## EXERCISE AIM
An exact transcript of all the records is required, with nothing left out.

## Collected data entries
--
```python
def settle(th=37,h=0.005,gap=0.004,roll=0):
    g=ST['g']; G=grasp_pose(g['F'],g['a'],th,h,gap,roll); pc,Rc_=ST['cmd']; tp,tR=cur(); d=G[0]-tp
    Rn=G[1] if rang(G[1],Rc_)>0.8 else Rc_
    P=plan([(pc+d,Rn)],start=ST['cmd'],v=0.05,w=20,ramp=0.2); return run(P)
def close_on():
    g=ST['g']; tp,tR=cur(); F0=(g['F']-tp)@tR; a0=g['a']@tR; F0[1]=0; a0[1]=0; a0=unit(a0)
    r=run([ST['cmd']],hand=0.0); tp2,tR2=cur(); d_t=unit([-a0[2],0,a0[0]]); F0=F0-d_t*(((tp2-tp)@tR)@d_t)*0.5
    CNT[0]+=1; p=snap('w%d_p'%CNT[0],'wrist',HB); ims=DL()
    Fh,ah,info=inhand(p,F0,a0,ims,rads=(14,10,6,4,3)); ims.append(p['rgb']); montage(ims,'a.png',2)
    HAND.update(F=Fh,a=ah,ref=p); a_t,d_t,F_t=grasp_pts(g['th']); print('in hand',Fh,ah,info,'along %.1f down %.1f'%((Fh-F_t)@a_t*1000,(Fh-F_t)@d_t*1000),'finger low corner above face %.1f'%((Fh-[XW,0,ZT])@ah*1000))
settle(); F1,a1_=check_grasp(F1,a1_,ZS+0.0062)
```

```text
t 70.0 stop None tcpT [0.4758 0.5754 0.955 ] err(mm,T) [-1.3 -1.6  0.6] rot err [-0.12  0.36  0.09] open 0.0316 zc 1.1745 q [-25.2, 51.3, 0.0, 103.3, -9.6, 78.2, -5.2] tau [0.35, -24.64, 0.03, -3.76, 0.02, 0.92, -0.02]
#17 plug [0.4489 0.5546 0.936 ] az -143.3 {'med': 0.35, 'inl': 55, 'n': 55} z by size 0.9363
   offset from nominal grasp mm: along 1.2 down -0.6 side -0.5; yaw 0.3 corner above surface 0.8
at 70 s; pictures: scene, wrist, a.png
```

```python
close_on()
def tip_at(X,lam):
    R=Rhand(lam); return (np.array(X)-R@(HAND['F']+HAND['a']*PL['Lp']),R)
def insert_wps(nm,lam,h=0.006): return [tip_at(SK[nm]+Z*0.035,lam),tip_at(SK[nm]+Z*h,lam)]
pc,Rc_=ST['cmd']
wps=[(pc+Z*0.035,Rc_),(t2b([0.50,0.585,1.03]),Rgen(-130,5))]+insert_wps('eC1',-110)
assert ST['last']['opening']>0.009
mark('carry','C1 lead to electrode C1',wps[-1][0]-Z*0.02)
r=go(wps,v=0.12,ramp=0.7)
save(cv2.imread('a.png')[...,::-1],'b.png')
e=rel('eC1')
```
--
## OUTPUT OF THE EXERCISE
```python
def settle(th=37,h=0.005,gap=0.004,roll=0):
    g=ST['g']; G=grasp_pose(g['F'],g['a'],th,h,gap,roll); pc,Rc_=ST['cmd']; tp,tR=cur(); d=G[0]-tp
    Rn=G[1] if rang(G[1],Rc_)>0.8 else Rc_
    P=plan([(pc+d,Rn)],start=ST['cmd'],v=0.05,w=20,ramp=0.2); return run(P)
def close_on():
    g=ST['g']; tp,tR=cur(); F0=(g['F']-tp)@tR; a0=g['a']@tR; F0[1]=0; a0[1]=0; a0=unit(a0)
    r=run([ST['cmd']],hand=0.0); tp2,tR2=cur(); d_t=unit([-a0[2],0,a0[0]]); F0=F0-d_t*(((tp2-tp)@tR)@d_t)*0.5
    CNT[0]+=1; p=snap('w%d_p'%CNT[0],'wrist',HB); ims=DL()
    Fh,ah,info=inhand(p,F0,a0,ims,rads=(14,10,6,4,3)); ims.append(p['rgb']); montage(ims,'a.png',2)
    HAND.update(F=Fh,a=ah,ref=p); a_t,d_t,F_t=grasp_pts(g['th']); print('in hand',Fh,ah,info,'along %.1f down %.1f'%((Fh-F_t)@a_t*1000,(Fh-F_t)@d_t*1000),'finger low corner above face %.1f'%((Fh-[XW,0,ZT])@ah*1000))
settle(); F1,a1_=check_grasp(F1,a1_,ZS+0.0062)
```

```text
t 70.0 stop None tcpT [0.4758 0.5754 0.955 ] err(mm,T) [-1.3 -1.6  0.6] rot err [-0.12  0.36  0.09] open 0.0316 zc 1.1745 q [-25.2, 51.3, 0.0, 103.3, -9.6, 78.2, -5.2] tau [0.35, -24.64, 0.03, -3.76, 0.02, 0.92, -0.02]
#17 plug [0.4489 0.5546 0.936 ] az -143.3 {'med': 0.35, 'inl': 55, 'n': 55} z by size 0.9363
   offset from nominal grasp mm: along 1.2 down -0.6 side -0.5; yaw 0.3 corner above surface 0.8
at 70 s; pictures: scene, wrist, a.png
```

```python
close_on()
def tip_at(X,lam):
    R=Rhand(lam); return (np.array(X)-R@(HAND['F']+HAND['a']*PL['Lp']),R)
def insert_wps(nm,lam,h=0.006): return [tip_at(SK[nm]+Z*0.035,lam),tip_at(SK[nm]+Z*h,lam)]
pc,Rc_=ST['cmd']
wps=[(pc+Z*0.035,Rc_),(t2b([0.50,0.585,1.03]),Rgen(-130,5))]+insert_wps('eC1',-110)
assert ST['last']['opening']>0.009
mark('carry','C1 lead to electrode C1',wps[-1][0]-Z*0.02)
r=go(wps,v=0.12,ramp=0.7)
save(cv2.imread('a.png')[...,::-1],'b.png')
e=rel('eC1')
```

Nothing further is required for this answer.